FAST Fiberglass welcomed us warmly on our most recent summer staycation. Road Trips are becoming our escape for the summer. Every weekend finds us discovering something different in Wisconsin. Be sure to use our Road Trip Essentials and Checklist to be prepared for when a road trip opportunity presents itself.
On this venture, we chose to check out the western part of Wisconsin to see what unusual photo opportunities we could find. Our first stop was Sparta, Wisconsin.
If you have traveled through Wisconsin on some of the many two-lane roads and visited any of the quaint out of the way towns, played miniature golf or enjoyed ice cream by one of those huge ice cream cone sculptures, I’m sure you have seen at least one of the many creations of FAST Fiberglass.
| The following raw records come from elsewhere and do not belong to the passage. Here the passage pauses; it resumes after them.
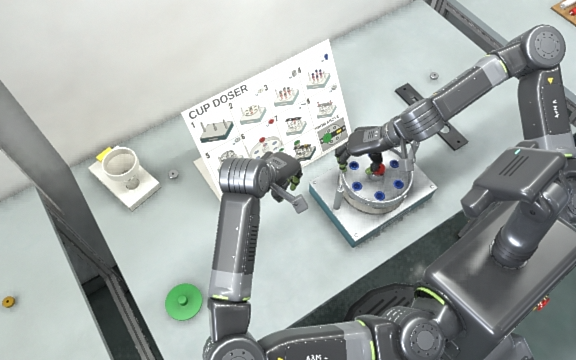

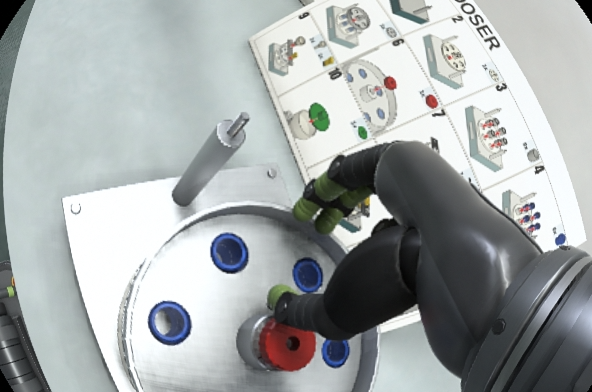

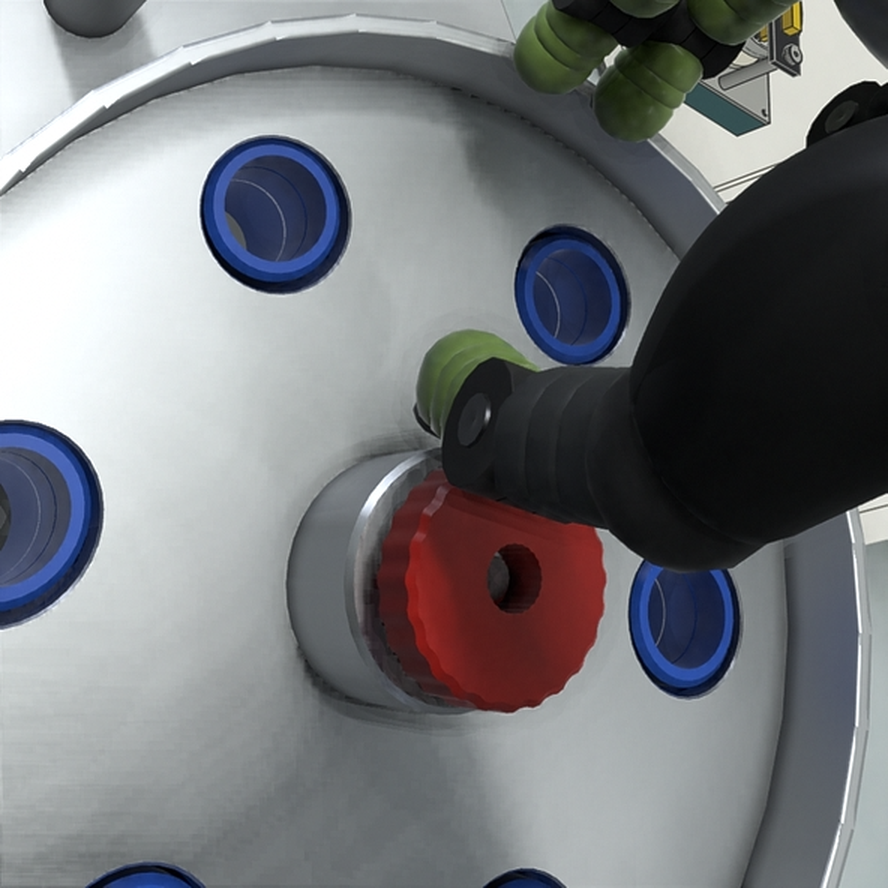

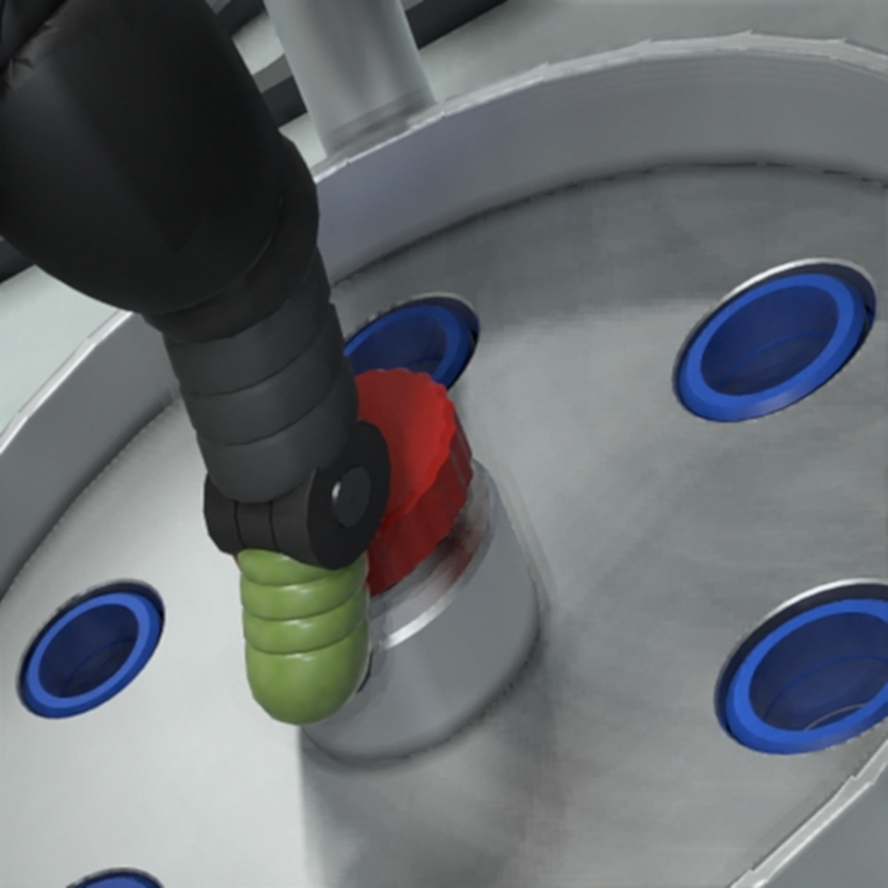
The creations I’m talking about are “not” the flimsy blow-up ones we sometimes see. I’m referring to the larger than life characters, that look real, and are outside or on top of some businesses. The ones that when you drive past grab your attention and make your head quickly turn back around to see if you really saw what you think you saw.
Those creations always amaze me and yes I’m one that needs to stop and take a picture. It’s even more fun when I can get Gary to pose with them. I use to create sets for children’s plays and activities so these creations grab my attention.
I discovered that many of them came from FAST Fiberglass, which is located right here in Wisconsin. I instantly saw a road trip in our future. I wasn’t expecting all that we discovered that day.
What is FAST Fiberglass
FAST could be considered the birthplace of roadside attractions. It is the largest producer of outdoor sculptures. FAST started in the late 1950s and was known as Sculptured Advertising. It later became known as Creative Display Inc. and in 1983 changed its name to FAST Corp., which it is known by today. FAST stands for Fiberglass, Animals, Shapes, and Trademarks Corp.
If I had just seen the name I would have been a bit confused, Animals…Shapes? When I think of fiberglass I think of canoes, boats, surfboards, bathtubs, showers, truck toppers, or car fenders. I wouldn’t have thought of animals and characters as being made of fiberglass.
FAST Fiberglass is responsible for many of the water-park slides, water-park characters, movie props, statues, landmarks, and restaurant mascots. FAST creations can be found throughout all 50 states.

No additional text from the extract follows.